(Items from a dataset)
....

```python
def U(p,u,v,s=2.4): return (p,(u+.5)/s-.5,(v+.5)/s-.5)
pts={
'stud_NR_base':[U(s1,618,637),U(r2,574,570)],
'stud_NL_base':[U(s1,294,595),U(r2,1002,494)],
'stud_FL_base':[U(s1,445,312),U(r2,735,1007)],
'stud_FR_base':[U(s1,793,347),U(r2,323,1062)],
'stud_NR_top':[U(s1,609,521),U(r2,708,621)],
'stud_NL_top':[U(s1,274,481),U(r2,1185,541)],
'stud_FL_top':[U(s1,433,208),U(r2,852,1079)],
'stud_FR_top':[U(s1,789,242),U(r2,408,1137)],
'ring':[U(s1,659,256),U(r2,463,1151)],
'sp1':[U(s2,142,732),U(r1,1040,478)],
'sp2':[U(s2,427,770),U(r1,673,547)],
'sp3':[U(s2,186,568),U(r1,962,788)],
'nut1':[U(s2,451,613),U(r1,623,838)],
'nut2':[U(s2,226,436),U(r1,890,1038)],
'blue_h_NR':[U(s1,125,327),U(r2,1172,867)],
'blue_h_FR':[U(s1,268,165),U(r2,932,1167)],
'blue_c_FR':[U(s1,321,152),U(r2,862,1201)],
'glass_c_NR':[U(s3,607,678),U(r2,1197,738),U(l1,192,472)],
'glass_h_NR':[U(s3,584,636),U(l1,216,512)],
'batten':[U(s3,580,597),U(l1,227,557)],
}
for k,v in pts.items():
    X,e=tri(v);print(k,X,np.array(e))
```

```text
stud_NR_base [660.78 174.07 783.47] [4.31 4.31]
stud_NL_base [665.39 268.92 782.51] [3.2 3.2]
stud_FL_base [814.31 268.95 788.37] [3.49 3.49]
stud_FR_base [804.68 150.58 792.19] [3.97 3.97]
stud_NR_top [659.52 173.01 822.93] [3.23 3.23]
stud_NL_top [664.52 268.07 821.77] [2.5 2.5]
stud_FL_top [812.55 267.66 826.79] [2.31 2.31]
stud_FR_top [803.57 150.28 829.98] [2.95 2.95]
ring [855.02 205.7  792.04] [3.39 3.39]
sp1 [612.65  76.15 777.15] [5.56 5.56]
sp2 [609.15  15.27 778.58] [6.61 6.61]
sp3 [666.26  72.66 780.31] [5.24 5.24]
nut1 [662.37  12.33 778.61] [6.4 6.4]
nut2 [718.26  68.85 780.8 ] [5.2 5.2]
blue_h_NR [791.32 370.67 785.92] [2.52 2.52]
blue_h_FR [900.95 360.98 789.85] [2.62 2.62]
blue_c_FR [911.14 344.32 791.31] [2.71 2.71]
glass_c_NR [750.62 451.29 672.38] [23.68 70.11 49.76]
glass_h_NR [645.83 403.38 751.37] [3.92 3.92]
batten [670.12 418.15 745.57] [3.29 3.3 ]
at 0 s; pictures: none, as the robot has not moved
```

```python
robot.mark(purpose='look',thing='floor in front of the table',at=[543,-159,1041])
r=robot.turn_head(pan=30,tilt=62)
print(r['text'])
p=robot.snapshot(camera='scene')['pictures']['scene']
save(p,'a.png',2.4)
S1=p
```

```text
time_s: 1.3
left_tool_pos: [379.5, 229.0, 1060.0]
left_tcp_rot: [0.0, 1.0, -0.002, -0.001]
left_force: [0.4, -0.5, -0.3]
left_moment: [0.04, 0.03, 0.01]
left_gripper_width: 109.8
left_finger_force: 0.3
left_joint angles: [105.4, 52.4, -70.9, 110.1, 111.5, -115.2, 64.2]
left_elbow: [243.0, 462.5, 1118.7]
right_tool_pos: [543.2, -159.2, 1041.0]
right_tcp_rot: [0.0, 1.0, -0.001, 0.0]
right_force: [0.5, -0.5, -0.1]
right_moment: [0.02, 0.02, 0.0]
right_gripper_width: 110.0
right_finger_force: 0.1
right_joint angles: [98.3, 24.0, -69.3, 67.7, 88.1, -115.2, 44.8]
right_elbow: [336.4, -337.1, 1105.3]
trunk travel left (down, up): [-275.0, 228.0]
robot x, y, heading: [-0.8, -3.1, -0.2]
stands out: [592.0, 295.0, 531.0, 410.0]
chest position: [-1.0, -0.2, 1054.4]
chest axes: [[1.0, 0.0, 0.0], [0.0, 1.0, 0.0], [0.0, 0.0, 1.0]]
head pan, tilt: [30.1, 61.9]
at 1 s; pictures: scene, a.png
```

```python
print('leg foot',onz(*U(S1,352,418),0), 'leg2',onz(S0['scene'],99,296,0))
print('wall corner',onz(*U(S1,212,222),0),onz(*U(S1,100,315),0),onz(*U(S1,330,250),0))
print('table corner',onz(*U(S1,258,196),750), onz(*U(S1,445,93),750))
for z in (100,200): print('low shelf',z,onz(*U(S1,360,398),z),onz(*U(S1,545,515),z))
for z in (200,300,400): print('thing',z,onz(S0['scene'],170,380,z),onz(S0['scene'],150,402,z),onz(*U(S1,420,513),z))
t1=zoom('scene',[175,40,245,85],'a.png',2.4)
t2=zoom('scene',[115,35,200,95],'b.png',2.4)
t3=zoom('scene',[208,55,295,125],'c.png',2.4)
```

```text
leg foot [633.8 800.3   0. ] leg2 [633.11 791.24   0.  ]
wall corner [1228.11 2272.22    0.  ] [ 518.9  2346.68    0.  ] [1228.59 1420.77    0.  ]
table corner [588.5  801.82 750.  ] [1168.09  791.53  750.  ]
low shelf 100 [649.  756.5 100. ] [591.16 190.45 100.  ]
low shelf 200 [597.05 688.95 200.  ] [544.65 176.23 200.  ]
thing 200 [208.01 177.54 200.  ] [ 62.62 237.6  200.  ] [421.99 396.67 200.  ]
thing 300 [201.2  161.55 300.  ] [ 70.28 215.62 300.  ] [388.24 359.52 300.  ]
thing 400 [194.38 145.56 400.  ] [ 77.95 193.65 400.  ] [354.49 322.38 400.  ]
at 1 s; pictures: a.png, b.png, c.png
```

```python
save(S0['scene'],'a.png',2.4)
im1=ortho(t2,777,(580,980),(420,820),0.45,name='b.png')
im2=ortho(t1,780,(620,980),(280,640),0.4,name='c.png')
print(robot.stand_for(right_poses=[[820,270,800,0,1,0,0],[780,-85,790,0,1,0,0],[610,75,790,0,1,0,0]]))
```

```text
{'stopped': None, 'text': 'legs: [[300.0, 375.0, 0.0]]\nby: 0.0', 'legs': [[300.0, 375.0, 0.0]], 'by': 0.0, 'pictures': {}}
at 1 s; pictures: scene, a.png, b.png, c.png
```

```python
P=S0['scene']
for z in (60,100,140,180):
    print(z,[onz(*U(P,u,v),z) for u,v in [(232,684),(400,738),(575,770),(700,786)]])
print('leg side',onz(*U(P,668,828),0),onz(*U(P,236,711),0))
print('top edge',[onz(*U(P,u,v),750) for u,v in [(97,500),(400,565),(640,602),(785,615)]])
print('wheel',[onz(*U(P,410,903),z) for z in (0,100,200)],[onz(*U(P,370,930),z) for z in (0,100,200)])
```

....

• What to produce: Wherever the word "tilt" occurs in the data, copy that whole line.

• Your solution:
r=robot.turn_head(pan=30,tilt=62)
head pan, tilt: [30.1, 61.9]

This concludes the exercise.